Vincenzo si era già slanciato fuori dal rifugio, poi era subito rientrato coi lineamenti sconvolti dal terrore.

— Noi siamo perduti!... — esclamò con voce strozzata. — Guardate!...


XI.

Il fiume di fuoco.


La tremenda scossa non era stata bastante per demolire interamente la grande galleria; però, se le enormi pareti di marmo avevano potuto resistere a quel formidabile sconquasso e mantenersi ancora più o meno diritte, tutta la parte che formava l’entrata era precipitata assieme alle ultime vôlte.

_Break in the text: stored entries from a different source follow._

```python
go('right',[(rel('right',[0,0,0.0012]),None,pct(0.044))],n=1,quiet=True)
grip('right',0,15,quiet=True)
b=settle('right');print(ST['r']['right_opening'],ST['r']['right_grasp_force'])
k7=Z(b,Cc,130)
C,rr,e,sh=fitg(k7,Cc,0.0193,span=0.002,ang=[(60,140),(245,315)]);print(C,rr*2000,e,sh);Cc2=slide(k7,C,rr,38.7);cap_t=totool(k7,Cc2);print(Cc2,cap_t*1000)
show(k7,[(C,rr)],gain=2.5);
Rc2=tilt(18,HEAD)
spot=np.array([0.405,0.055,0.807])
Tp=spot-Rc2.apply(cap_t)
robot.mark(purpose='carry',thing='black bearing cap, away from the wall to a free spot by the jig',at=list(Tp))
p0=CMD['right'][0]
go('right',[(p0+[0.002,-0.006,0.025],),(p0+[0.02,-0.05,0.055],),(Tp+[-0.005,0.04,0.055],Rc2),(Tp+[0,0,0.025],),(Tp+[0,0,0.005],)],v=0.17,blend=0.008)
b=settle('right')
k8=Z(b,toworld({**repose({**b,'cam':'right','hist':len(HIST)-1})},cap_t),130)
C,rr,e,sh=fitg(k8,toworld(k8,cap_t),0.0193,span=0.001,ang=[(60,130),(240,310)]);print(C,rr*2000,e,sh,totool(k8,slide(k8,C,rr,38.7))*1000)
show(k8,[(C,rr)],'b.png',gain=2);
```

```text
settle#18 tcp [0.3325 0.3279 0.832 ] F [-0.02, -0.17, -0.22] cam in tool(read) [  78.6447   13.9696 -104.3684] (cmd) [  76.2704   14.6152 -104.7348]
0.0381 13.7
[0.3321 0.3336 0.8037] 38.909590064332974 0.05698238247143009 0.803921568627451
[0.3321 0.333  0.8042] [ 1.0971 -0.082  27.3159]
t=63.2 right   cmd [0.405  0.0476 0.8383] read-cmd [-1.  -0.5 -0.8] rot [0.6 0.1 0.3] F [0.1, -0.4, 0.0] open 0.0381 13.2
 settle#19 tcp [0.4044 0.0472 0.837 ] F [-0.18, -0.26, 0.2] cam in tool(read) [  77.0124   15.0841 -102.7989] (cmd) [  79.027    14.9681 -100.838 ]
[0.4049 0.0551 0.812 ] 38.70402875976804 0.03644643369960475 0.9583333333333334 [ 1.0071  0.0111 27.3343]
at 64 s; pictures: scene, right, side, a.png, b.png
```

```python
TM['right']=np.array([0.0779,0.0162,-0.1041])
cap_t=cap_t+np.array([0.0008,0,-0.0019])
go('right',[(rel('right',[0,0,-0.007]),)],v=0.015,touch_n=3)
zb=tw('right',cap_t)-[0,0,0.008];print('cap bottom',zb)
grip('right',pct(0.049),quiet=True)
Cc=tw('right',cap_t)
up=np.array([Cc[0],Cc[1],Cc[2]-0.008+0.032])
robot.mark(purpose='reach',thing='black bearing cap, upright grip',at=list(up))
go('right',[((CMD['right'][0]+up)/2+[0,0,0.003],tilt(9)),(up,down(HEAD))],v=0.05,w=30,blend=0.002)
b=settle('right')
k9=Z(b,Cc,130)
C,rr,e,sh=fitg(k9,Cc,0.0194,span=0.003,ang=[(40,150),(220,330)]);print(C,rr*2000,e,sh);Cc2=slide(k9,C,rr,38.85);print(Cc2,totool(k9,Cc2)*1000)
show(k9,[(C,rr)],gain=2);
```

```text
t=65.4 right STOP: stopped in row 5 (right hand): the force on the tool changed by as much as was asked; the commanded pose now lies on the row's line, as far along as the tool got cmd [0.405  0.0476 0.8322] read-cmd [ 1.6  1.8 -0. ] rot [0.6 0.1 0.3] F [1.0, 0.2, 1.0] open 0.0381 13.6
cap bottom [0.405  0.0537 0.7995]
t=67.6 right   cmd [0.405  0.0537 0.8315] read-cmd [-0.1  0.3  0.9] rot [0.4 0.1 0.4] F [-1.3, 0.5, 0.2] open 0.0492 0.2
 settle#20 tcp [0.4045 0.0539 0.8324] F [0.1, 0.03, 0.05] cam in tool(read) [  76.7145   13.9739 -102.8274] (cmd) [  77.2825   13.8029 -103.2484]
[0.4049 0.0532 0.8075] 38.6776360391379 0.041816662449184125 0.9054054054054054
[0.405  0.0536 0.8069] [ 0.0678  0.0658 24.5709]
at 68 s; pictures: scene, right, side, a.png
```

Quell’enorme massa di materiali, accumulandosi, aveva ostruita completamente la via che conduceva al lago, formando un argine insuperabile alle lave.

Il fiume di materie ardenti, troncato a metà dopo un orribile rimescolamento, aveva cominciato a rifluire verso l’abisso, alzandosi gradatamente verso le vôlte.

Essendo la spaccatura del vulcano assai più alta del piano della caverna, vi era da temere che le lave potessero giungere fino al ricovero degli esploratori, prima di riversarsi ancora nell’abisso che le aveva vomitate.

Il dottore, con un solo sguardo, aveva compresa la gravità della situazione.

— Sì, siamo perduti — aveva risposto a padron Vincenzo. — Se non troviamo una via d’uscita, le lave giungeranno ben presto qui e ci bruceranno vivi.

— Che non si possa giungere allo sbocco della galleria? — chiese Michele.

— Ormai è tutta turata.

— Vi può essere qualche buco, signore.